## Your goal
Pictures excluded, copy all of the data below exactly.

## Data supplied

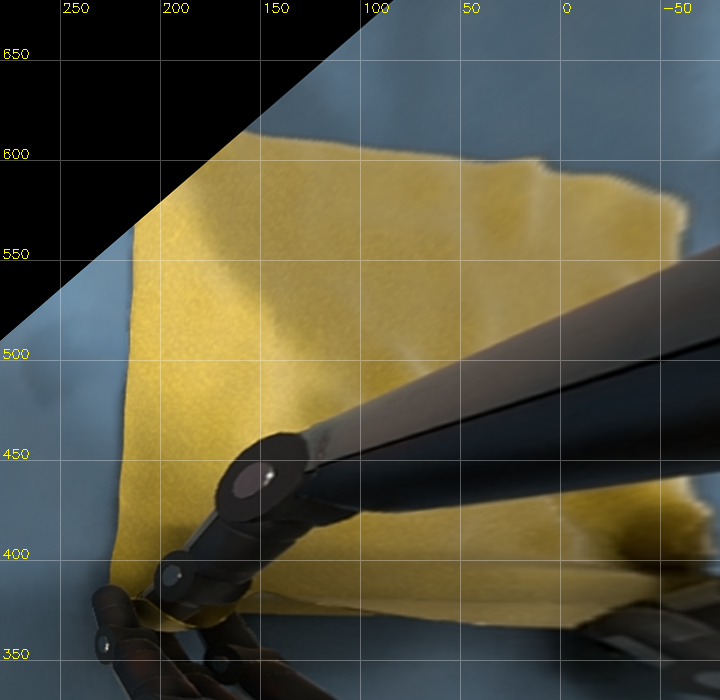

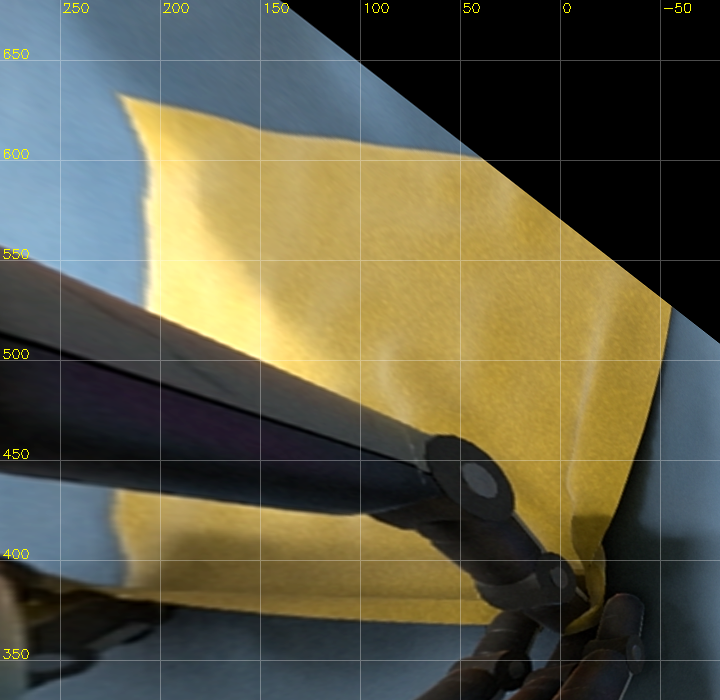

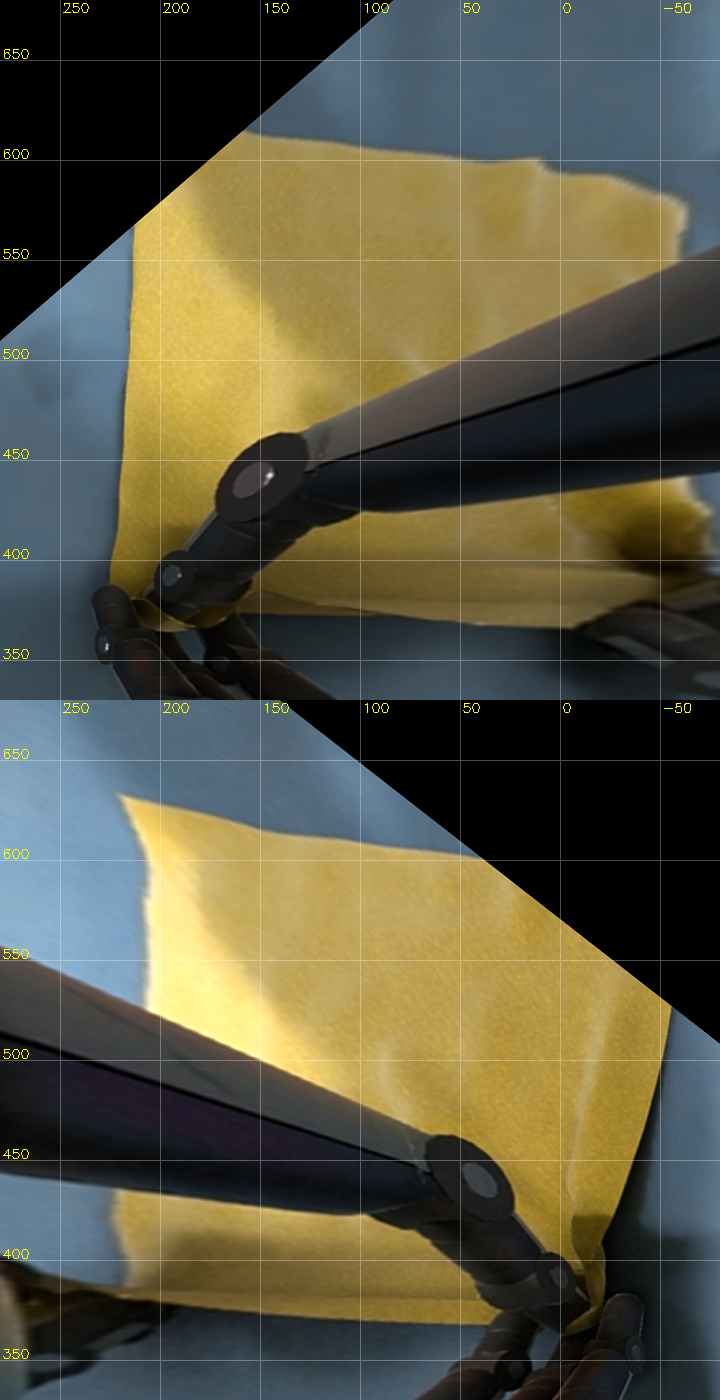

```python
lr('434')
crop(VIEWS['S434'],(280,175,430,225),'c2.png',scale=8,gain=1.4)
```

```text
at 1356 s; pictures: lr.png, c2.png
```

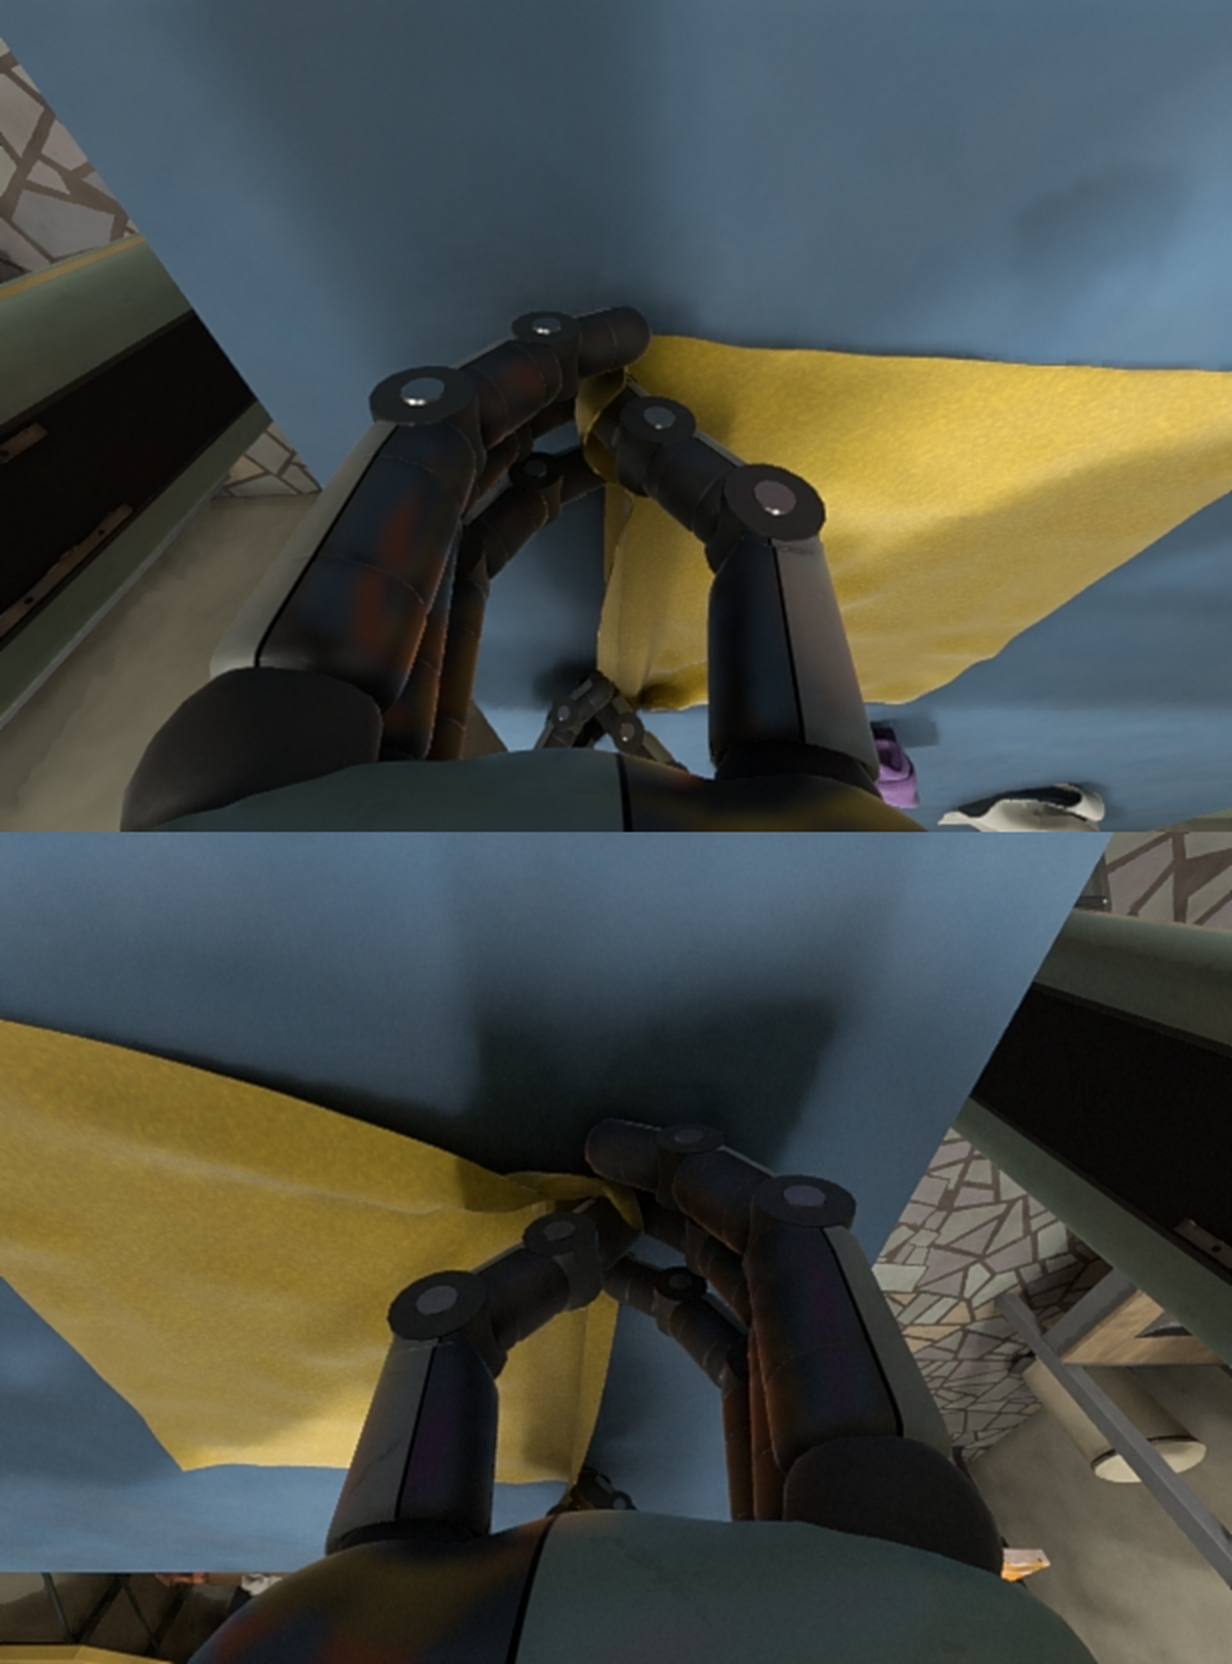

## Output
```python
lr('434')
crop(VIEWS['S434'],(280,175,430,225),'c2.png',scale=8,gain=1.4)
```

```text
at 1356 s; pictures: lr.png, c2.png
```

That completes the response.